Through virtual groups, it has helped reinforce sisterhood, where experiences are shared, conversations are held about sexuality, reading clubs, art exhibitions, and there are even calls for marches or campaigns.

When the femicide of Ingrid Escamilla was reported, sisterhood made its presence felt. Through the internet, explicit images were circulated of her body in the hands of her ex-partner. Women countered the effect of the police images that were leaked in the media and consequently on social media, by uploading photos of landscapes, cute pets, or beautiful illustrations of her face. It was thanks to a movement started by Twitter users that the algorithm was beaten to prevent photographs of her body coming up when people searched for her name.

Another moment of sisterhood that occurred on social media was in the case of the ‘Me Too’ movement, which became one of the most significant digital mobilizations in recent years. It arose against film producer Harvey Weinstein for cases of harassment against actresses and models.

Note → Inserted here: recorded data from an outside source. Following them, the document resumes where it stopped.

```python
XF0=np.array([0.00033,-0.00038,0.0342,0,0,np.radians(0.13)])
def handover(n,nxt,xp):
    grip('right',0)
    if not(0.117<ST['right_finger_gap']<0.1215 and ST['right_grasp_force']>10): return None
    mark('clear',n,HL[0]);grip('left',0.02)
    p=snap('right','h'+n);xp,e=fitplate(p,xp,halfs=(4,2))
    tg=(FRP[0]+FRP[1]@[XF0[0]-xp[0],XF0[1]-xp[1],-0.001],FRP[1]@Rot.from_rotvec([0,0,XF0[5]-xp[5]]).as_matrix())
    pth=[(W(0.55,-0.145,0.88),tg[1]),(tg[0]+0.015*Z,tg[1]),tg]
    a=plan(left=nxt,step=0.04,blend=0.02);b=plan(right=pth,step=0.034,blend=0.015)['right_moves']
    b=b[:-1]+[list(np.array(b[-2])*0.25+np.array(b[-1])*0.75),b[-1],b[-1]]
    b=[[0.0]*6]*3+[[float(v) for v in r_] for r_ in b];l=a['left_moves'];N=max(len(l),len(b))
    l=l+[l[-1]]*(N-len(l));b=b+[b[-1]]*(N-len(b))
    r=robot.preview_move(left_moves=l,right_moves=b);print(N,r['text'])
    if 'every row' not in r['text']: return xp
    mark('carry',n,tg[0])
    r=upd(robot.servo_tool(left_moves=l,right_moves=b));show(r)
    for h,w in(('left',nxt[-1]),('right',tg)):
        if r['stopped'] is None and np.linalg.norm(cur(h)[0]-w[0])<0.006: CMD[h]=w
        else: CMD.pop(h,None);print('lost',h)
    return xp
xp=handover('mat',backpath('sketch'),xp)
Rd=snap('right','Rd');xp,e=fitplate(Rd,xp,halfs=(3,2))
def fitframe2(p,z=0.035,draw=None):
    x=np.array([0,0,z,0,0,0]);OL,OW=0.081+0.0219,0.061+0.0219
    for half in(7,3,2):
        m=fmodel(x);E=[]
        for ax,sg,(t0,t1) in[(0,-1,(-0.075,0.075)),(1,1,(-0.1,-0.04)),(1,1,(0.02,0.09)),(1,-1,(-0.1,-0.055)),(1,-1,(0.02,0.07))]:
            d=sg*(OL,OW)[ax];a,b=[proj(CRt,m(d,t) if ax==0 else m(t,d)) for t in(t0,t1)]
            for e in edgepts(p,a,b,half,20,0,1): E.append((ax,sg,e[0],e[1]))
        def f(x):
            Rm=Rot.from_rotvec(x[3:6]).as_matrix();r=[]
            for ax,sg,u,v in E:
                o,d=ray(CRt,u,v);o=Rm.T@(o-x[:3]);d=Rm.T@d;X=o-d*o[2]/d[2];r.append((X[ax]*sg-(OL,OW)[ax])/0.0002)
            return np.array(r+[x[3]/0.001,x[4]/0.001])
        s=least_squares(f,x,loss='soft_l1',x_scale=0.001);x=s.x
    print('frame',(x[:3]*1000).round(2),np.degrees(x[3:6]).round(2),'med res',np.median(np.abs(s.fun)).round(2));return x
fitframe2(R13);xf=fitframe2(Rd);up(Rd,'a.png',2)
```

It was then taken up in Mexico with Me Too Mexicano, Me Too de Periodistas, and Mi Primer Acoso and the most recent case of writer Andrés Roemer, which reached 61 complaints of sexual harassment. These have been movements where women took the first step and encouraged others to report these cases, which managed to break the barrier of fear and create an environment of digital sisterhood.

The power of women together, whether at work, school, or on social media, has helped them to be empowered and regain the spaces where they haven’t been receiving equal treatment.